Opinion: A ‘no-zoned’ housing paradise

Tommy Honey, Dean of College at Whitecliffe College of Arts and Design

Publish Date : 04 Apr 2016
Opinion: A no zoned housing paradise
Older inner-city suburbs like Ponsonby are where you find residents who are most passionate about preserving their neigbourhoods, says Tommy Honry. 

Tommy Honey, the Dean of College at Whitecliffe College of Arts and Design, talks to OurAuckland about potential solutions to Auckland’s housing challenges.

The opinions expressed below are Mr Honey’s alone.  

What can we learn from the design of older inner-city Auckland suburbs like Ponsonby and Grey Lynn?

These suburbs, along with Aro Valley in Wellington, are where you find residents who are most passionate about preserving their neigbourhoods due to their historic importance.

But the way these suburbs were formed was largely decided by a builder or developer who decided what and how to build. Regulations didn’t exist and neither did input from architects or design experts.

A developer or builder built three homes in a row that looked the same, sold them, then built another three. So developers helped shape the city and the sort of housing that people love today.

Are you arguing for the removal of building regulations?

Not necessarily. But Auckland of the past was a no-zoned paradise. Property developers were looking to maximise their return and worked out that you could build a foot away from your neighbour – and that was the most cost-effective thing to do. In Sydney, there wasn’t even a gap between homes, and those houses are extremely desirable and valuable today. 

In Houston, Texas, they don’t have zoning at all. Well, sort of

But while Houston doesn’t have zoning laws, developers have a role in how the city looks through what they call deed restrictions.

What we’re finding with the current situation in Auckland is that the people who set the regulations aren’t as innovative as developers. Developers know what people want from the marketing of homes.

What we’re seeing is that those who set restrictions are doing so through guessing what they think other people need.

What will the proposed Unitary Plan achieve?

The reason house prices are so high in Auckland is that land supply has been constrained by zoning regulations. The Unitary Plan has the goal of trying to open up zoning, so there’s adequate land supply for housing. It’ll mean, for example, if you’ve got a section of 600 square metres, you can build two homes on it instead of one.

How did we get to a place where the average house price is nine or 10 times an average annual income?

If you go back before the Super City, we had seven different cities within Auckland, each of which had their own separate set of rules for house building. Not one had a region-wide responsibility for planning for population growth.

So the planner in Manukau had no remit to look at likely population growth in the North Shore and what kind of housing might be needed to accommodate that growth. They couldn’t have influenced that even if they’d wanted to. 

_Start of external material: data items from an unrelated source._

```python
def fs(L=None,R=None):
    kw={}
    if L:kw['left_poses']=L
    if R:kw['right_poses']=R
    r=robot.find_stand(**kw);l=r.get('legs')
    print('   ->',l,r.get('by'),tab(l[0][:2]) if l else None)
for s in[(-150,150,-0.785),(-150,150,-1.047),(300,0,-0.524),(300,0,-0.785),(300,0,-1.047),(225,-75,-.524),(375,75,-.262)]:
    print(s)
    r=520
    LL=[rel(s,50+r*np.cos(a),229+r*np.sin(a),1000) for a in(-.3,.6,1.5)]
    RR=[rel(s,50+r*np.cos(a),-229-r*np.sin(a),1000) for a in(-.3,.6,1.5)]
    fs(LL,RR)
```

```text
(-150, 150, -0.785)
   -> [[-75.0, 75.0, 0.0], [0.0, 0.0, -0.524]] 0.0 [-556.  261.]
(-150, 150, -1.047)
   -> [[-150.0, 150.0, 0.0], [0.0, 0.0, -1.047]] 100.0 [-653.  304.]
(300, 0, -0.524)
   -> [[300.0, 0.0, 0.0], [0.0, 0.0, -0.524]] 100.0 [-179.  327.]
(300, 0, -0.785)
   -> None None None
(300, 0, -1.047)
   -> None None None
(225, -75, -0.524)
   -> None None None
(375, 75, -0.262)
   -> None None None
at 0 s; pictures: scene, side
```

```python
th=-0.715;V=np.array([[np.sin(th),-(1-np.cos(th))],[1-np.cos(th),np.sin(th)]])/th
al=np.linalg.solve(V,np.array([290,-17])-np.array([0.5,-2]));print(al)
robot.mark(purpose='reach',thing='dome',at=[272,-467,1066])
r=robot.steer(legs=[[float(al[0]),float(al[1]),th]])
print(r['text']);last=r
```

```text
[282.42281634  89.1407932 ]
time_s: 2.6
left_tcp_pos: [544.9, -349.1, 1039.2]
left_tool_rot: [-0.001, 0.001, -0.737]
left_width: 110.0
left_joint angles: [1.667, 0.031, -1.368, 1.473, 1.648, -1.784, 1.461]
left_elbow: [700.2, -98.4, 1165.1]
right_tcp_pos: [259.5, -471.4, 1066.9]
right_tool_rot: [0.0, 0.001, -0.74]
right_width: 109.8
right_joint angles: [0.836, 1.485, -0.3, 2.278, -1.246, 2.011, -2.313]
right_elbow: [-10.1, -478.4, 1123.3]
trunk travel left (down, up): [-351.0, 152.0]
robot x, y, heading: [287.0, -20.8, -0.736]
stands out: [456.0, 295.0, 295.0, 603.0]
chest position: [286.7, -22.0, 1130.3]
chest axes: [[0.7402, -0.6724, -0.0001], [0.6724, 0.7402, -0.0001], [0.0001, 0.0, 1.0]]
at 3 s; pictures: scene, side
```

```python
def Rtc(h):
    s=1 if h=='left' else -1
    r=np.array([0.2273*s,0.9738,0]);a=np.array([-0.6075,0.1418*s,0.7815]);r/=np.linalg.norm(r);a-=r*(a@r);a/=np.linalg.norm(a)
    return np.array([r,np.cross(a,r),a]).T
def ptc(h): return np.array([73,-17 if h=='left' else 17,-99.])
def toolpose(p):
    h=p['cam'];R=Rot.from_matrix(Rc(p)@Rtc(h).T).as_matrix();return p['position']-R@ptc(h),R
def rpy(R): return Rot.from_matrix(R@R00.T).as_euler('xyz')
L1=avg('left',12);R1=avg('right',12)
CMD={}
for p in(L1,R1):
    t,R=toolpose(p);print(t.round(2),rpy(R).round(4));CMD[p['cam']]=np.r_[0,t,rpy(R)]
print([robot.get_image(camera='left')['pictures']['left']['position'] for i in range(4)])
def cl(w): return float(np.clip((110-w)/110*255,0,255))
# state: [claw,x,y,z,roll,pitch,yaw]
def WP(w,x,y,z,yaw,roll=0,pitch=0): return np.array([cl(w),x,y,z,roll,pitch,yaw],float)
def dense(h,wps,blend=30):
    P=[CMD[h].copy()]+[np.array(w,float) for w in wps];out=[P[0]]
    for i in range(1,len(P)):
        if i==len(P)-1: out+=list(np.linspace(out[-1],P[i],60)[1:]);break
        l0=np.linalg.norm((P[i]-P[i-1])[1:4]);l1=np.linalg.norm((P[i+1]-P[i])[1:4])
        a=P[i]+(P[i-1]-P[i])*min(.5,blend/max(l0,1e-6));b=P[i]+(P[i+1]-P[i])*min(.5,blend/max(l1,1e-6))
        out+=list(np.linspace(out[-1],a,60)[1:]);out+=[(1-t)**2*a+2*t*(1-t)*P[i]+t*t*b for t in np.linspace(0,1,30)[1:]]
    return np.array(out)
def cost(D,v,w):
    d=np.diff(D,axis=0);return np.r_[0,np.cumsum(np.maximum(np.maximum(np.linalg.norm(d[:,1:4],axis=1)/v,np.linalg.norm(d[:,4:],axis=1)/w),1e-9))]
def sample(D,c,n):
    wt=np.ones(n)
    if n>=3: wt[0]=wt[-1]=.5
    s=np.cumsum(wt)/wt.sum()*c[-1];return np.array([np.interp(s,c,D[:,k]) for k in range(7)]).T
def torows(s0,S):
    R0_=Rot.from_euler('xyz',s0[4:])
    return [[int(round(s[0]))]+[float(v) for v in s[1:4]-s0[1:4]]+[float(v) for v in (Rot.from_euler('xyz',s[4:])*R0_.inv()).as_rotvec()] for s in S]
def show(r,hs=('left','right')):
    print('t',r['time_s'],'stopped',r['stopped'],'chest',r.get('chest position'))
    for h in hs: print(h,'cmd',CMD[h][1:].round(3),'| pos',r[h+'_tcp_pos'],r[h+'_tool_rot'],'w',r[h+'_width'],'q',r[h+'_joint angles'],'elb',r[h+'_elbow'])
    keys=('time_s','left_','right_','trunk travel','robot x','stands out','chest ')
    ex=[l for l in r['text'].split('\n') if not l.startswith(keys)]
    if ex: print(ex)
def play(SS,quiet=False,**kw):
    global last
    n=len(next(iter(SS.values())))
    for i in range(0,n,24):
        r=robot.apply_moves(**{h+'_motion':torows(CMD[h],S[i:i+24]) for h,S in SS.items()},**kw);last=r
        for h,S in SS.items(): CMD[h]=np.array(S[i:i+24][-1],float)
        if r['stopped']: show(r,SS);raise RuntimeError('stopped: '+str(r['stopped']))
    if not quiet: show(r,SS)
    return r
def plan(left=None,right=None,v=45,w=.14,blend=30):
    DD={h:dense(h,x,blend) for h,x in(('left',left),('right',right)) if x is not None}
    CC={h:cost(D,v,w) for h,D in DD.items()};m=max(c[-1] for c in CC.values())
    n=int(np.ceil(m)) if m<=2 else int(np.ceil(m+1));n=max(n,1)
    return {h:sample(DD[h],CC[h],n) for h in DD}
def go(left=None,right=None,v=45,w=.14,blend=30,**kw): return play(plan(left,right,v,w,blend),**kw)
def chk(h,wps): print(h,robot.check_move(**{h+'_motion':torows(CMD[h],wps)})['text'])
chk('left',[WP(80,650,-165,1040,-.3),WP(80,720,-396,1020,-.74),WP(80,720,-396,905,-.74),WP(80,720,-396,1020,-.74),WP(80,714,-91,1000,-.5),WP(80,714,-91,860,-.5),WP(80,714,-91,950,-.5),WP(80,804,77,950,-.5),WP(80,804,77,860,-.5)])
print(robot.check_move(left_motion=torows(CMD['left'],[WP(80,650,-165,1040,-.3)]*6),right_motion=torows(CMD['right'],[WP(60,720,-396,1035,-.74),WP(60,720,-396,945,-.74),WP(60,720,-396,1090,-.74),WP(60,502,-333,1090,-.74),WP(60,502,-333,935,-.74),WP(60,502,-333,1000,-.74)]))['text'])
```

But now we have everyone sitting under the same roof, the planners, infrastructure, transport planners and that is what we need to get it right.

So the Unitary Plan is simply a means to set consistent regulations across the region.

Are residents right to be fearful of change? Will greater densities lead to the reduction of property prices for those about to enter their retirement, for example?

What people don’t understand is that the Unitary Plan will take a few years to flow through, once it’s complete. Their neighbourhoods won’t change overnight; they probably won’t change for generations.

People fear that once the Unitary Plan is released, the next day the bulldozers will roll into Remuera, and that’s just not going to happen.

Another point that people don’t understand is that development will make some types of housing rarer and unique, for example a big single house on a section. Their scarcity will ensure that they remain more valuable over time.

They go up in value, not just monetarily, and so preservation is enabled by the development that happens elsewhere. And we’re only talking two or three-storey developments. Talk of anything more extreme is simply scaremongering.

Tommy Honey is a director, designer, educational manager, and architect. He is Dean of College at Whitecliffe College of Arts & Design and the resident urbanist on Radio New Zealand’s Nine-to-Noon programme.